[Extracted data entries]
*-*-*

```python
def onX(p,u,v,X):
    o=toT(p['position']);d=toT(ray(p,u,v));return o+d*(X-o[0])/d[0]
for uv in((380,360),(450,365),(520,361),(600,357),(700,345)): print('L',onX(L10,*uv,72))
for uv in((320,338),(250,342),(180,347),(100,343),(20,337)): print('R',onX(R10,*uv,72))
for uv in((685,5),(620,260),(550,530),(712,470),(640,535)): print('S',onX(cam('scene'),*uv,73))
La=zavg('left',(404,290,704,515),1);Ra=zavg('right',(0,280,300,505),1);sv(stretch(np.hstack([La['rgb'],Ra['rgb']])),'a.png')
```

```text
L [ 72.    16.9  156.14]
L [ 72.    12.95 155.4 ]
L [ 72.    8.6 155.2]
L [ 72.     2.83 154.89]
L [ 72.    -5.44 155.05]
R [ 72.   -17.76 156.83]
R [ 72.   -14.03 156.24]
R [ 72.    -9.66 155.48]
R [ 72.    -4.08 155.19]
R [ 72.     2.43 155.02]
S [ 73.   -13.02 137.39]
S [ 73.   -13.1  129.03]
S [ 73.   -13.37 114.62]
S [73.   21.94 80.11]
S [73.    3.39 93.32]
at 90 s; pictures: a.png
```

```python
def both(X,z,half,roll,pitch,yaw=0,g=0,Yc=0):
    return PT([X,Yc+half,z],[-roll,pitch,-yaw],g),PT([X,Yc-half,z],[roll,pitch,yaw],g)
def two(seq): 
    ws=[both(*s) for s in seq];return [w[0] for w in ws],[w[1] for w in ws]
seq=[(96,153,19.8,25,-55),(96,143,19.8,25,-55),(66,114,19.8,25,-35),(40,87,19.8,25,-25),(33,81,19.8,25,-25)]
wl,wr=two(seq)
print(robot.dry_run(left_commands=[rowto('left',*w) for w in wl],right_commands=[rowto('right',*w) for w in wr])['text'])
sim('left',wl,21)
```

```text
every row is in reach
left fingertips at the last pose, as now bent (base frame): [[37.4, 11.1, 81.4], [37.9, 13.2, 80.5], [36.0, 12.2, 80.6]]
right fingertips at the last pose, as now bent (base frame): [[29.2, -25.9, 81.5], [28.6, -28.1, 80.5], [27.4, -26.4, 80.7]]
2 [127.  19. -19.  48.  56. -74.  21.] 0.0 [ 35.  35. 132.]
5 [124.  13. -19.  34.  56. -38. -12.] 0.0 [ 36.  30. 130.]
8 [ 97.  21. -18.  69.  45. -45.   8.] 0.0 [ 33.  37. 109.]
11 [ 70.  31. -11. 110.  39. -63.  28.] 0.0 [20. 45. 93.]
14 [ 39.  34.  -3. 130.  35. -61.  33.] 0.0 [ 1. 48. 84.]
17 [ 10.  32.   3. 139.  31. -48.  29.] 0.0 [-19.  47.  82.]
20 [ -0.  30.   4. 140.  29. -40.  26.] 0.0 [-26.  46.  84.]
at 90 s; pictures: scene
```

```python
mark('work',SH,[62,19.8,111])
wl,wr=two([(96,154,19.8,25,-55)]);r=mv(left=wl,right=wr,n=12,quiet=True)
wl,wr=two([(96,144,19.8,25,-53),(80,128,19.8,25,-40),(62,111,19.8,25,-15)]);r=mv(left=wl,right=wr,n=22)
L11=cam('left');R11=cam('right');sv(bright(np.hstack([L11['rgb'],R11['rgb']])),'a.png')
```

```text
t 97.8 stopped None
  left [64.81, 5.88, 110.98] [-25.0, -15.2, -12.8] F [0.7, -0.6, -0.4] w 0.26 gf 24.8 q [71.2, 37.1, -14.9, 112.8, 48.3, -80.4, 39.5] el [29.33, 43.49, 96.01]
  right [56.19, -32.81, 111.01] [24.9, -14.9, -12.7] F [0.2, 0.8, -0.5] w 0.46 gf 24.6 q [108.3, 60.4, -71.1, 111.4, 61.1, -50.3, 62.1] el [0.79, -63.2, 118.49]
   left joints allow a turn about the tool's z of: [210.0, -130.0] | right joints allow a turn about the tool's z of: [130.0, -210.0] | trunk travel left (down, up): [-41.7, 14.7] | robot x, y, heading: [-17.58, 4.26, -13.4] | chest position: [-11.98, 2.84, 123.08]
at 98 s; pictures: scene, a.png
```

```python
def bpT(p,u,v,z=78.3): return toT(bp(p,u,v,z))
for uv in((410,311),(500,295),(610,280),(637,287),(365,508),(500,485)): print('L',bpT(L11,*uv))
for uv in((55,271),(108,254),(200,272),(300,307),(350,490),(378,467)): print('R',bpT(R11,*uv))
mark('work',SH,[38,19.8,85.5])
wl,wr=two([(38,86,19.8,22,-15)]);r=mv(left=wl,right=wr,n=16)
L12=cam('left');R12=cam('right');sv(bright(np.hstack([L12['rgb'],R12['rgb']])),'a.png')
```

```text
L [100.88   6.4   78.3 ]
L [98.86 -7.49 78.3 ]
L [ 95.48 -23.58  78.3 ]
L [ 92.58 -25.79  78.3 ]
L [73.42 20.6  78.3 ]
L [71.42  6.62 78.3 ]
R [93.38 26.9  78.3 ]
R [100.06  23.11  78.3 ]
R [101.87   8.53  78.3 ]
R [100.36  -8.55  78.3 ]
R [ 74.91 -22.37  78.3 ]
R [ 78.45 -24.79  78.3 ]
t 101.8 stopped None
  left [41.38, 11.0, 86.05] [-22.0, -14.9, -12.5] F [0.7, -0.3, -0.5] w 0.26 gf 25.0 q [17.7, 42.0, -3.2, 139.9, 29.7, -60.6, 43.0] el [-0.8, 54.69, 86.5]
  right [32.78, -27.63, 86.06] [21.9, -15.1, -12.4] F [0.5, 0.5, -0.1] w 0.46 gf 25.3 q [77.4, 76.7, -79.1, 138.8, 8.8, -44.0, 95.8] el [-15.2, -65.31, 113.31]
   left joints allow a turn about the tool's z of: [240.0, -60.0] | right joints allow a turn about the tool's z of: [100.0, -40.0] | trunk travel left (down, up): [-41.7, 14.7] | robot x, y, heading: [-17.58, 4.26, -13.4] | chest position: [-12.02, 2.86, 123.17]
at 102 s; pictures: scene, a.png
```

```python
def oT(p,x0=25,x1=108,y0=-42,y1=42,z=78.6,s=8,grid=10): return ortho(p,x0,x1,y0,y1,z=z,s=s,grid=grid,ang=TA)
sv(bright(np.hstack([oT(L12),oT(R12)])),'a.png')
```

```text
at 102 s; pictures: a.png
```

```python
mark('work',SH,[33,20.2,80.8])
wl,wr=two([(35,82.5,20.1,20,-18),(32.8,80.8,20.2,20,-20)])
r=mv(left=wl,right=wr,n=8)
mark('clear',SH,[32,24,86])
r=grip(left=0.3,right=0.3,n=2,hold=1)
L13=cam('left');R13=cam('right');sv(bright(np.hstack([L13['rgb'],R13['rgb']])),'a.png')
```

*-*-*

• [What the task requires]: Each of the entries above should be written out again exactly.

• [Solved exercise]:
```python
def onX(p,u,v,X):
    o=toT(p['position']);d=toT(ray(p,u,v));return o+d*(X-o[0])/d[0]
for uv in((380,360),(450,365),(520,361),(600,357),(700,345)): print('L',onX(L10,*uv,72))
for uv in((320,338),(250,342),(180,347),(100,343),(20,337)): print('R',onX(R10,*uv,72))
for uv in((685,5),(620,260),(550,530),(712,470),(640,535)): print('S',onX(cam('scene'),*uv,73))
La=zavg('left',(404,290,704,515),1);Ra=zavg('right',(0,280,300,505),1);sv(stretch(np.hstack([La['rgb'],Ra['rgb']])),'a.png')
```

```text
L [ 72.    16.9  156.14]
L [ 72.    12.95 155.4 ]
L [ 72.    8.6 155.2]
L [ 72.     2.83 154.89]
L [ 72.    -5.44 155.05]
R [ 72.   -17.76 156.83]
R [ 72.   -14.03 156.24]
R [ 72.    -9.66 155.48]
R [ 72.    -4.08 155.19]
R [ 72.     2.43 155.02]
S [ 73.   -13.02 137.39]
S [ 73.   -13.1  129.03]
S [ 73.   -13.37 114.62]
S [73.   21.94 80.11]
S [73.    3.39 93.32]
at 90 s; pictures: a.png
```

```python
def both(X,z,half,roll,pitch,yaw=0,g=0,Yc=0):
    return PT([X,Yc+half,z],[-roll,pitch,-yaw],g),PT([X,Yc-half,z],[roll,pitch,yaw],g)
def two(seq): 
    ws=[both(*s) for s in seq];return [w[0] for w in ws],[w[1] for w in ws]
seq=[(96,153,19.8,25,-55),(96,143,19.8,25,-55),(66,114,19.8,25,-35),(40,87,19.8,25,-25),(33,81,19.8,25,-25)]
wl,wr=two(seq)
print(robot.dry_run(left_commands=[rowto('left',*w) for w in wl],right_commands=[rowto('right',*w) for w in wr])['text'])
sim('left',wl,21)
```

```text
every row is in reach
left fingertips at the last pose, as now bent (base frame): [[37.4, 11.1, 81.4], [37.9, 13.2, 80.5], [36.0, 12.2, 80.6]]
right fingertips at the last pose, as now bent (base frame): [[29.2, -25.9, 81.5], [28.6, -28.1, 80.5], [27.4, -26.4, 80.7]]
2 [127.  19. -19.  48.  56. -74.  21.] 0.0 [ 35.  35. 132.]
5 [124.  13. -19.  34.  56. -38. -12.] 0.0 [ 36.  30. 130.]
8 [ 97.  21. -18.  69.  45. -45.   8.] 0.0 [ 33.  37. 109.]
11 [ 70.  31. -11. 110.  39. -63.  28.] 0.0 [20. 45. 93.]
14 [ 39.  34.  -3. 130.  35. -61.  33.] 0.0 [ 1. 48. 84.]
17 [ 10.  32.   3. 139.  31. -48.  29.] 0.0 [-19.  47.  82.]
20 [ -0.  30.   4. 140.  29. -40.  26.] 0.0 [-26.  46.  84.]
at 90 s; pictures: scene
```

```python
mark('work',SH,[62,19.8,111])
wl,wr=two([(96,154,19.8,25,-55)]);r=mv(left=wl,right=wr,n=12,quiet=True)
wl,wr=two([(96,144,19.8,25,-53),(80,128,19.8,25,-40),(62,111,19.8,25,-15)]);r=mv(left=wl,right=wr,n=22)
L11=cam('left');R11=cam('right');sv(bright(np.hstack([L11['rgb'],R11['rgb']])),'a.png')
```

```text
t 97.8 stopped None
  left [64.81, 5.88, 110.98] [-25.0, -15.2, -12.8] F [0.7, -0.6, -0.4] w 0.26 gf 24.8 q [71.2, 37.1, -14.9, 112.8, 48.3, -80.4, 39.5] el [29.33, 43.49, 96.01]
  right [56.19, -32.81, 111.01] [24.9, -14.9, -12.7] F [0.2, 0.8, -0.5] w 0.46 gf 24.6 q [108.3, 60.4, -71.1, 111.4, 61.1, -50.3, 62.1] el [0.79, -63.2, 118.49]
   left joints allow a turn about the tool's z of: [210.0, -130.0] | right joints allow a turn about the tool's z of: [130.0, -210.0] | trunk travel left (down, up): [-41.7, 14.7] | robot x, y, heading: [-17.58, 4.26, -13.4] | chest position: [-11.98, 2.84, 123.08]
at 98 s; pictures: scene, a.png
```

```python
def bpT(p,u,v,z=78.3): return toT(bp(p,u,v,z))
for uv in((410,311),(500,295),(610,280),(637,287),(365,508),(500,485)): print('L',bpT(L11,*uv))
for uv in((55,271),(108,254),(200,272),(300,307),(350,490),(378,467)): print('R',bpT(R11,*uv))
mark('work',SH,[38,19.8,85.5])
wl,wr=two([(38,86,19.8,22,-15)]);r=mv(left=wl,right=wr,n=16)
L12=cam('left');R12=cam('right');sv(bright(np.hstack([L12['rgb'],R12['rgb']])),'a.png')
```

```text
L [100.88   6.4   78.3 ]
L [98.86 -7.49 78.3 ]
L [ 95.48 -23.58  78.3 ]
L [ 92.58 -25.79  78.3 ]
L [73.42 20.6  78.3 ]
L [71.42  6.62 78.3 ]
R [93.38 26.9  78.3 ]
R [100.06  23.11  78.3 ]
R [101.87   8.53  78.3 ]
R [100.36  -8.55  78.3 ]
R [ 74.91 -22.37  78.3 ]
R [ 78.45 -24.79  78.3 ]
t 101.8 stopped None
  left [41.38, 11.0, 86.05] [-22.0, -14.9, -12.5] F [0.7, -0.3, -0.5] w 0.26 gf 25.0 q [17.7, 42.0, -3.2, 139.9, 29.7, -60.6, 43.0] el [-0.8, 54.69, 86.5]
  right [32.78, -27.63, 86.06] [21.9, -15.1, -12.4] F [0.5, 0.5, -0.1] w 0.46 gf 25.3 q [77.4, 76.7, -79.1, 138.8, 8.8, -44.0, 95.8] el [-15.2, -65.31, 113.31]
   left joints allow a turn about the tool's z of: [240.0, -60.0] | right joints allow a turn about the tool's z of: [100.0, -40.0] | trunk travel left (down, up): [-41.7, 14.7] | robot x, y, heading: [-17.58, 4.26, -13.4] | chest position: [-12.02, 2.86, 123.17]
at 102 s; pictures: scene, a.png
```

```python
def oT(p,x0=25,x1=108,y0=-42,y1=42,z=78.6,s=8,grid=10): return ortho(p,x0,x1,y0,y1,z=z,s=s,grid=grid,ang=TA)
sv(bright(np.hstack([oT(L12),oT(R12)])),'a.png')
```

```text
at 102 s; pictures: a.png
```

```python
mark('work',SH,[33,20.2,80.8])
wl,wr=two([(35,82.5,20.1,20,-18),(32.8,80.8,20.2,20,-20)])
r=mv(left=wl,right=wr,n=8)
mark('clear',SH,[32,24,86])
r=grip(left=0.3,right=0.3,n=2,hold=1)
L13=cam('left');R13=cam('right');sv(bright(np.hstack([L13['rgb'],R13['rgb']])),'a.png')
```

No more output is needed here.